The Preferred Reporting Items for Systematic Reviews and Meta-Analyses 2020 (PRISMA) was followed in this study. The PubMed, Embase, Cochrane, Web of Science, SinoMed, EbscoHost, and ScienceDirect databases were searched. The risk of bias and quality of the included trials were assessed using the Cochrane Handbook. The main results are summarized in Stata 12.

Results:

Twelve studies were included in the meta-analysis. The results demonstrated that RW significantly decreased circulating intercellular cell adhesion molecule-1, vascular cell adhesion molecule-1 (VCAM-1), tumor necrosis factor-alpha (TNF-α), lymphocyte function-associated antigen-1, and Sialyl-Lewis X expression on the surface of monocytes in healthy subjects, but not in patients with CVD. Additionally, RW significantly decreased Sialyl-Lewis X but increased clusters of differentiation 40 (CD40) expressed on the surface of T lymphocytes and significantly decreased C-C chemokine receptor type 2 (CCR2) and very late activation antigen 4 (VLA-4) expressed on the surface of monocytes.
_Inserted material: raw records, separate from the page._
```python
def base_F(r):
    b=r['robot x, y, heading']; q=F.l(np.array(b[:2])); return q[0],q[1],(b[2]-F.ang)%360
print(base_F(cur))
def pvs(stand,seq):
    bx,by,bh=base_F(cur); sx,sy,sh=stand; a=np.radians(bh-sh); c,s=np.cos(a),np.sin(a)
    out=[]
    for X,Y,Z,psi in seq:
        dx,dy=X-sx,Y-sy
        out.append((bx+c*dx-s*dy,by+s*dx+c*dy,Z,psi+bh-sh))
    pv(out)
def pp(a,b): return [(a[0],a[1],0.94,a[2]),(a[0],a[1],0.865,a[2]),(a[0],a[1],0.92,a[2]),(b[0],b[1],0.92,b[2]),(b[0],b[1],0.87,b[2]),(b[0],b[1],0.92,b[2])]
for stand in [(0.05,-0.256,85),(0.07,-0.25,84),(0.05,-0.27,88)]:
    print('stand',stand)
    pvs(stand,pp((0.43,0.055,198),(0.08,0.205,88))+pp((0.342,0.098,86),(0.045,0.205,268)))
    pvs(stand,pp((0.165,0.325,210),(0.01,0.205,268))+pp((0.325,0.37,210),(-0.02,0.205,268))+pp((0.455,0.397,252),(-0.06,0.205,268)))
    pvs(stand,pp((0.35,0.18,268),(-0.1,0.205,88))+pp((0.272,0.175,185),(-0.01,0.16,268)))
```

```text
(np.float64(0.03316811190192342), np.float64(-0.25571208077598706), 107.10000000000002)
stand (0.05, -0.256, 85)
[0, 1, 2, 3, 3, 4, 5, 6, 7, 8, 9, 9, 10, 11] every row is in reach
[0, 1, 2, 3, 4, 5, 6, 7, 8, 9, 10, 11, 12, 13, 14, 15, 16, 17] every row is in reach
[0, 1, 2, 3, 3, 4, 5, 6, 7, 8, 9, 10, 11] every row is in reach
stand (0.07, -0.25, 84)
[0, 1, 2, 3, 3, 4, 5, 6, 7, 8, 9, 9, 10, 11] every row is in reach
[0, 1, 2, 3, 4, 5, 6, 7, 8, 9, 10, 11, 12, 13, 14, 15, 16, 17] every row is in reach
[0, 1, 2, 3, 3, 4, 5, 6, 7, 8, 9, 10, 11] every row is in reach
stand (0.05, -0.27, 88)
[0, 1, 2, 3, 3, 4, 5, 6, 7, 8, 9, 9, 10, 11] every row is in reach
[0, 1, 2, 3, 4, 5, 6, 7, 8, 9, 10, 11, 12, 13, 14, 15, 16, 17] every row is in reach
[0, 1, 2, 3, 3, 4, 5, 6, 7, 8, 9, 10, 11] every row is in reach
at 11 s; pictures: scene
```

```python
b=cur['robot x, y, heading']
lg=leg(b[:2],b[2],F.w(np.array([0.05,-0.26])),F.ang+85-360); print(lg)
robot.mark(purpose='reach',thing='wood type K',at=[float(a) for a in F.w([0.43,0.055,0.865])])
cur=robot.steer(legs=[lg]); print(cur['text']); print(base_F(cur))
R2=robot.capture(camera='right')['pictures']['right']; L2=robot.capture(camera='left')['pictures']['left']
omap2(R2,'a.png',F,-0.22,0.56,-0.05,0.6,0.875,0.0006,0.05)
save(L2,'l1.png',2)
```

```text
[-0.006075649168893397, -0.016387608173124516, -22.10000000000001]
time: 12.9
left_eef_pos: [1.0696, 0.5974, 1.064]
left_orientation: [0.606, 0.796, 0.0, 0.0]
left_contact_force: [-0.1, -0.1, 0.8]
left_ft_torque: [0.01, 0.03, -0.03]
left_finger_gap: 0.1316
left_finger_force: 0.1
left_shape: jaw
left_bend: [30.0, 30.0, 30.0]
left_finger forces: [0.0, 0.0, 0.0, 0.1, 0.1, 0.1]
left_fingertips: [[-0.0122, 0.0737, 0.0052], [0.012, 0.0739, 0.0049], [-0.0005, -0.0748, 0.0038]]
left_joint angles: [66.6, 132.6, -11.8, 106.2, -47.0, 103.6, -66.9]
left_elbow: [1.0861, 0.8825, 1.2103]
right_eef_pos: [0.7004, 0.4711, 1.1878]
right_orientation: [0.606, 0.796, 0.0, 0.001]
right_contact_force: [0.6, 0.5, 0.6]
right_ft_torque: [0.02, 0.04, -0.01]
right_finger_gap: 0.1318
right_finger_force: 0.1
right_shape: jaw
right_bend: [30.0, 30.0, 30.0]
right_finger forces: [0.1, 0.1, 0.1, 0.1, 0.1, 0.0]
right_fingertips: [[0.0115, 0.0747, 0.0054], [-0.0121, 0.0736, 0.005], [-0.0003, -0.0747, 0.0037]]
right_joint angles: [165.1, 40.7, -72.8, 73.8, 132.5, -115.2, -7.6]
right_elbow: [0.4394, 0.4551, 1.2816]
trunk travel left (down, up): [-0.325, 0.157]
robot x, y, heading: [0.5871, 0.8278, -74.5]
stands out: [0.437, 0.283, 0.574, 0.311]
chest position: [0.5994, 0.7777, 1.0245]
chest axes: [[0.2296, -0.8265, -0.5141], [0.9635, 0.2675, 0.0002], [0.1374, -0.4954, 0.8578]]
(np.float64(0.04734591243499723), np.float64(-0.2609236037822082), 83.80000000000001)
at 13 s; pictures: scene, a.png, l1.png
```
Interestingly, subgroup analysis also found that RW significantly decreased circulating interleukin-6 (IL-6) in Spain but not in other countries, and significantly increased αMβ2 (Mac-1) in the group that had an intervention duration of less than 3 weeks.

Conclusions:

Moderate consumption of RW is more effective than WW in alleviating atherosclerosis-related inflammatory markers in healthy people rather than high-risk subjects for CVD, but this needs to be further confirmed by studies with larger sample sizes.

1. Introduction

Atherosclerosis (AS) is the leading cause of death from cardiovascular diseases (CVD) worldwide and is characterized by inflammation of larger arteries.^[1] Endothelial injury is a sign of the onset and progression of AS and can be caused by the release of cell adhesion molecules, such as lymphocyte function-associated antigen-1 (LFA-1), very late activation antigen 4 (VLA-4), C-C chemokine receptor type 2 (CCR2), vascular cell adhesion molecule-1 (VCAM-1), intercellular cell adhesion molecule-1 (ICAM-1), and monocyte chemotactic protein-1 (MCP-1).^[2-4] Mature and differentiated monocytes then produce high levels of inflammatory factors, such as interleukin-6 (IL-6), tumor necrosis factor-alpha (TNF-α), c-response protein (CRP), and interleukin-10 (IL-10), leading to the development of AS.^[5] Thus, preventing cell adhesion and decreasing inflammatory biomarkers are considered effective methods for preventing AS.

It is unclear whether the health benefits of red wine (RW) are due to ethanol or non-ethanol active substances. Recent studies have suggested that the health benefits of RW can be attributed to ethanol rather than reactive molecules.^[6] Moderate alcohol consumption has been found to impede the permeability of monolayers caused by serum amyloid A1 (SAA1), as well as the expression of ICAM-1, VCAM-1, and monocyte adhesion.^[7] Several studies also revealed that moderate and stable alcohol consumption is associated with a lower risk of coronary heart disease.^[8,9] Imhof suggested that moderate ethanol intake for a short duration was more effective at inhibiting MCP-1 expression in monocytes than dealcoholized RW.^[10] On the other hand, research has indicated that the benefits of moderate consumption of RW are due to the presence of a variety of polyphenolic compounds in the beverage.^[6] Janega et al^[11] found that the cardioprotective effect of alcohol-free RW extract was related to its anti-inflammatory properties. Additionally, Lombardo et al^[12] evaluated the correlations between acute and chronic RW consumption and health to uncover the benefits of moderate RW consumption in patients with type 2 diabetes mellitus and indicated that RW has a potential effect on antioxidant stress, thrombosis and inflammation markers, lipid profile, and gut microbiota. Serio et al^[13] found that RW polyphenols have beneficial effects on lipid, oxidative stress, and glucose metabolism. It is not difficult to discover that moderate RW and alcohol consumption are benefit for human health.^[14,15] However, it is uncertain whether RW is more effective for human health than moderate alcohol consumption. Therefore, this meta-analysis is the first to evaluate the effects of RW on inflammatory markers related to atherosclerosis.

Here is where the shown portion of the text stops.